Dialogical logic
Dialogical logic was conceived as a pragmatic approach to the semantics of logic that resorts to concepts of game theory such as "winning a play" and that of "winning strategy".
Since dialogical logic was the first approach to the semantics of logic using notions stemming from game theory, game theoretical semantics and dialogical logic are often conflated under the term game semantics. However, as discussed below, though GTS and dialogical logic are both rooted in a game-theoretical perspective, in fact, they have quite different philosophical and logical background.
Nowadays it has been extended to a general framework for the study of meaning, knowledge, and inference constituted during interaction. The new developments include cooperative dialogues and dialogues deploying a fully interpreted language.
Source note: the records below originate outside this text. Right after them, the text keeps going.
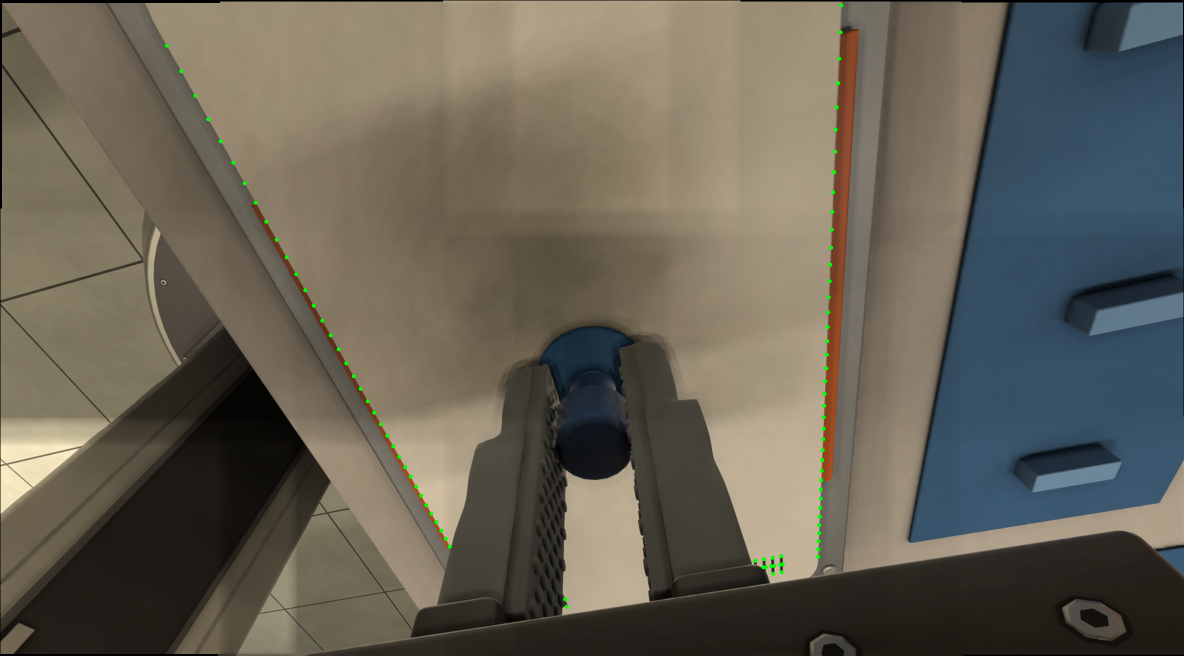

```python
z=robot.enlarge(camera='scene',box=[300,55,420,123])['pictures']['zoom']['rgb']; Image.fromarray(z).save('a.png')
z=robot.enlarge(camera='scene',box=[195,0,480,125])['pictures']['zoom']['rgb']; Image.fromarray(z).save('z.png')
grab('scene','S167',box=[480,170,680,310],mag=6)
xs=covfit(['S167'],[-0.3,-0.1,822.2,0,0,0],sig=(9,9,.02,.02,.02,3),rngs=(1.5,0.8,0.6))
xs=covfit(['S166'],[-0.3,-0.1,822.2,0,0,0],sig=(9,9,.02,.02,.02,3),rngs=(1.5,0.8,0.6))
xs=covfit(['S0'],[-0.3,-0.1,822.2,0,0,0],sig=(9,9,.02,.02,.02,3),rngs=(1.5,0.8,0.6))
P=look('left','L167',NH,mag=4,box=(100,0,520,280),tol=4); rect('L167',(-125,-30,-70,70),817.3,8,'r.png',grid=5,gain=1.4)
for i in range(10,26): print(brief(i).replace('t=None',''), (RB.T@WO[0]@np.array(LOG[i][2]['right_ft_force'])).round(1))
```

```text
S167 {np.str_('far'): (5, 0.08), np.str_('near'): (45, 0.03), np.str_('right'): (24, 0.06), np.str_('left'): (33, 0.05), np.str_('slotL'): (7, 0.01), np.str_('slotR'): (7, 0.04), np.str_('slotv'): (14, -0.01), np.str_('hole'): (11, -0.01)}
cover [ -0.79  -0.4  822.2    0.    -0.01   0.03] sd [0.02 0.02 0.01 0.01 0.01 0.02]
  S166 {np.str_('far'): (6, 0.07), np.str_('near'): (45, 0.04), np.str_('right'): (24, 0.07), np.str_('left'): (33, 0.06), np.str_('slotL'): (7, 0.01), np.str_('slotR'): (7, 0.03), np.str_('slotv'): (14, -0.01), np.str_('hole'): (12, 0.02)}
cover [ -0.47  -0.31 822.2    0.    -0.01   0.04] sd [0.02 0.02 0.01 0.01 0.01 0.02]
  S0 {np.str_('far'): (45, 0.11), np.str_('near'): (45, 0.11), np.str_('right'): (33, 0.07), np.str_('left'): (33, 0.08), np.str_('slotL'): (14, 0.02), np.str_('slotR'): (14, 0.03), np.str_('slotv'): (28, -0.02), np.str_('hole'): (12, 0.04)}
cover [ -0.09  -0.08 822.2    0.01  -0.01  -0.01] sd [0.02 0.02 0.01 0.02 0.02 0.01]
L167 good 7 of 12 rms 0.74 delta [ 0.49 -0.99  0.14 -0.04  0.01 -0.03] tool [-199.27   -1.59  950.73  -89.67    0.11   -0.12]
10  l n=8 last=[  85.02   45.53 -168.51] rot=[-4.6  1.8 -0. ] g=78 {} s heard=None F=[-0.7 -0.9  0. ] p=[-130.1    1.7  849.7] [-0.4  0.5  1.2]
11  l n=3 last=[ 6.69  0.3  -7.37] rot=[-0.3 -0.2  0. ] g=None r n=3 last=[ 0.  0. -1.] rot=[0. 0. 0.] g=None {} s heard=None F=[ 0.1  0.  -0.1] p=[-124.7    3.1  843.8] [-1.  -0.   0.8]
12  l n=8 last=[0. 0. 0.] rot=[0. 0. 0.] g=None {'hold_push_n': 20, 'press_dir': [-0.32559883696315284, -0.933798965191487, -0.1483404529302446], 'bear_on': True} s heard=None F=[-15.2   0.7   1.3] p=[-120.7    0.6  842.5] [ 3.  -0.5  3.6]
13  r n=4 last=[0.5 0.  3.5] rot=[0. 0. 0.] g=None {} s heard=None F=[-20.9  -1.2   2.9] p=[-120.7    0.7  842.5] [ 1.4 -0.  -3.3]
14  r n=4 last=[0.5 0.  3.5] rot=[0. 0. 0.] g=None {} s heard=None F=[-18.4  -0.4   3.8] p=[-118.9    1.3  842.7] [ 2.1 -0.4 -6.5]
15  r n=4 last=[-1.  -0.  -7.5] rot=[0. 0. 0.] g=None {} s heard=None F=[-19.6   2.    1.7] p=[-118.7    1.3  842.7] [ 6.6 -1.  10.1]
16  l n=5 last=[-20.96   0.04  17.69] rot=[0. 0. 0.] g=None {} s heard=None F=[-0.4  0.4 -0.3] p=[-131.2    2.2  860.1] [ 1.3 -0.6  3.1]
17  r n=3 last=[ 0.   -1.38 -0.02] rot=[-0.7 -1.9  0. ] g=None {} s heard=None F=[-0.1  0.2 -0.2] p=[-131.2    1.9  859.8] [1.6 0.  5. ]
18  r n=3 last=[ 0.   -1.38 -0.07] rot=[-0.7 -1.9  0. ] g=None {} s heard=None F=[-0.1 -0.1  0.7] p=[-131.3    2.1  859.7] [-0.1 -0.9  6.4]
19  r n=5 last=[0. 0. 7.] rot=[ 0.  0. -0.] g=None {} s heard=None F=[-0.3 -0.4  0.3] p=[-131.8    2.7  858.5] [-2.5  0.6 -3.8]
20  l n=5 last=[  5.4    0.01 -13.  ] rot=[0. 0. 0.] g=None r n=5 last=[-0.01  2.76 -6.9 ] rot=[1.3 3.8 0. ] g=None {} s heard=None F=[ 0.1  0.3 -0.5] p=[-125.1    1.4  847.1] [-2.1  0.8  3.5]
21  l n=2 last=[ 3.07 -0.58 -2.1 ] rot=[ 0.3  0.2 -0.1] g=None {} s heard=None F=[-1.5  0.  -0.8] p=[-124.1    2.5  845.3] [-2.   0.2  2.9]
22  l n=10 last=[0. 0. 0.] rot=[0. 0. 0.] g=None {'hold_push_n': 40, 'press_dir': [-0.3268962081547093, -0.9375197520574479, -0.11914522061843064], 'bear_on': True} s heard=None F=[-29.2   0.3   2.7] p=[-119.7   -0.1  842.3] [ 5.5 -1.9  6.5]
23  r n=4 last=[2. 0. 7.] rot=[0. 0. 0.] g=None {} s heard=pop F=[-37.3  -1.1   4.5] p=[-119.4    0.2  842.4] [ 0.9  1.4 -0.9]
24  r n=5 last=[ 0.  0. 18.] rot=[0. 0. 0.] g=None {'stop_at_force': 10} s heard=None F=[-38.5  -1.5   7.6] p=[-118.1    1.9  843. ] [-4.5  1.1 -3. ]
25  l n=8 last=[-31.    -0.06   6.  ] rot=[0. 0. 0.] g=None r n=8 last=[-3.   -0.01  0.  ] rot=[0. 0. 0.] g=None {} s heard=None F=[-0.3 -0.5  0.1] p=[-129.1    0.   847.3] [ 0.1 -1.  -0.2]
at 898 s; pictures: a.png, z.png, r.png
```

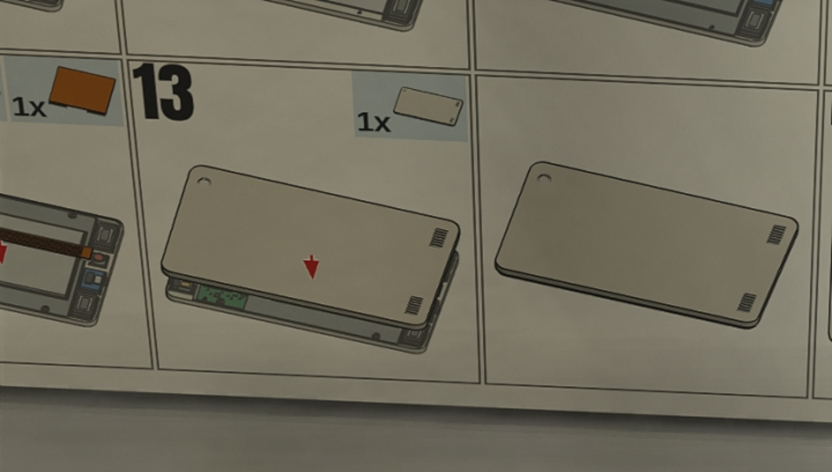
Origins and further developments
The philosopher and mathematician Paul Lorenzen was the first to introduce a semantics of games for logic in the late 1950s. Lorenzen called this semantics 'dialogische Logik', or dialogic logic. Later, it was developed extensively by his pupil Kuno Lorenz. Jaakko Hintikka developed a little later to Lorenzen a model-theoretical approach known as GTS.Since then, a significant number of different game semantics have been studied in logic. Since 1993, and his collaborators have developed dialogical logic within a general framework aimed at the study of the logical and philosophical issues related to logical pluralism. More precisely, by 1995 a kind of revival of dialogical logic was generated that opened new and unexpected possibilities for logical and philosophical research. The philosophical development of dialogical logic continued especially in the fields of argumentation theory, legal reasoning, computer science, applied linguistics, and artificial intelligence.
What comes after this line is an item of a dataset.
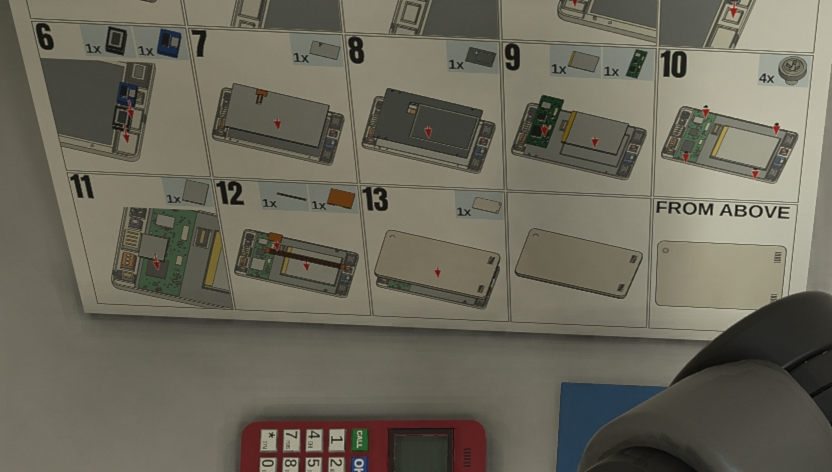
The new results in dialogical logic began on one side, with the works of Jean-Yves Girard in linear logic and interaction; on the other, with the study of the interface of logic, mathematical game theory and argumentation, argumentation frameworks and defeasible reasoning, by researchers such as Samson Abramsky, Johan van Benthem, Andreas Blass, Nicolas Clerbout, Frans H. van Eemeren, Mathieu Fontaine, Dov Gabbay, Rob Grootendorst, Giorgi Japaridze, Laurent Keiff, Erik Krabbe, Alain Leconte, Rodrigo Lopez-Orellana, Sébasten Magnier, Mathieu Marion, Zoe McConaughey, Henry Prakken, Juan Redmond, Helge Rückert, Gabriel Sandu, Giovanni Sartor, Douglas N. Walton, and John Woods among others, who have contributed to place dialogical interaction and games at the center of a new perspective of logic, where logic is defined as an instrument of dynamic inference.
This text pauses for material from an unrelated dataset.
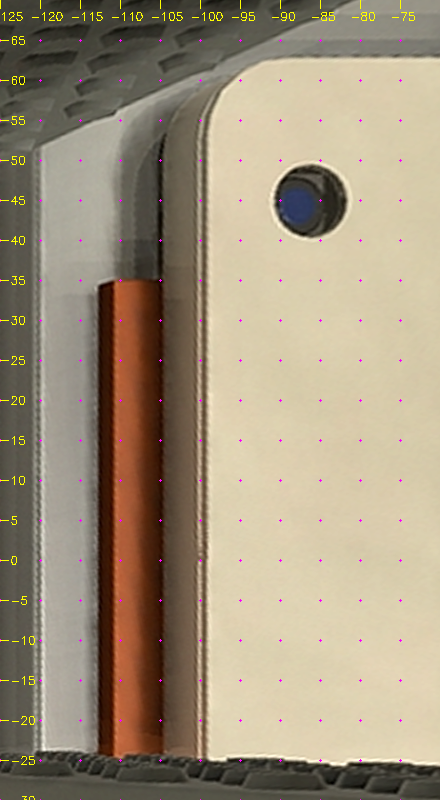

Four research programs address the interface of meaning, knowledge, and logic in the context of dialogues, games, or more generally interaction:
- The constructivist approach of Paul Lorenzen and Kuno Lorenz, who sought to overcome the limitations of operative logic by providing dialogical foundations to it. The method of semantic tableaux for classical and intuitionistic logic as introduced by Evert W. Beth could thus be identified as a method for the notation of winning strategies of particular dialogue games. This, as mentioned above has been extended by Shahid Rahman and collaborators to a general framework for the study of classical and non-classical logics. Rahman and his team of Lille, in order to develop dialogues with content, enriched the dialogical framework with fully interpreted languages.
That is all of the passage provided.